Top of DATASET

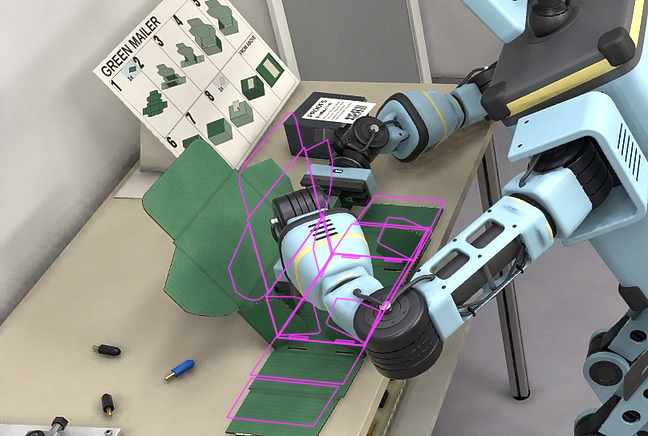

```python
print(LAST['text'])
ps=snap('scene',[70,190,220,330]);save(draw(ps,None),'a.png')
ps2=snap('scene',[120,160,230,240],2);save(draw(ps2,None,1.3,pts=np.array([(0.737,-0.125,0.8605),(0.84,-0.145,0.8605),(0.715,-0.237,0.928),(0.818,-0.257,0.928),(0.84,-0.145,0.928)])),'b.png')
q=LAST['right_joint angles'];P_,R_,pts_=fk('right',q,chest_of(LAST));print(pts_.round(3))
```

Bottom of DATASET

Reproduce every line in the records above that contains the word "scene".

ps=snap('scene',[70,190,220,330]);save(draw(ps,None),'a.png')
ps2=snap('scene',[120,160,230,240],2);save(draw(ps2,None,1.3,pts=np.array([(0.737,-0.125,0.8605),(0.84,-0.145,0.8605),(0.715,-0.237,0.928),(0.818,-0.257,0.928),(0.84,-0.145,0.928)])),'b.png')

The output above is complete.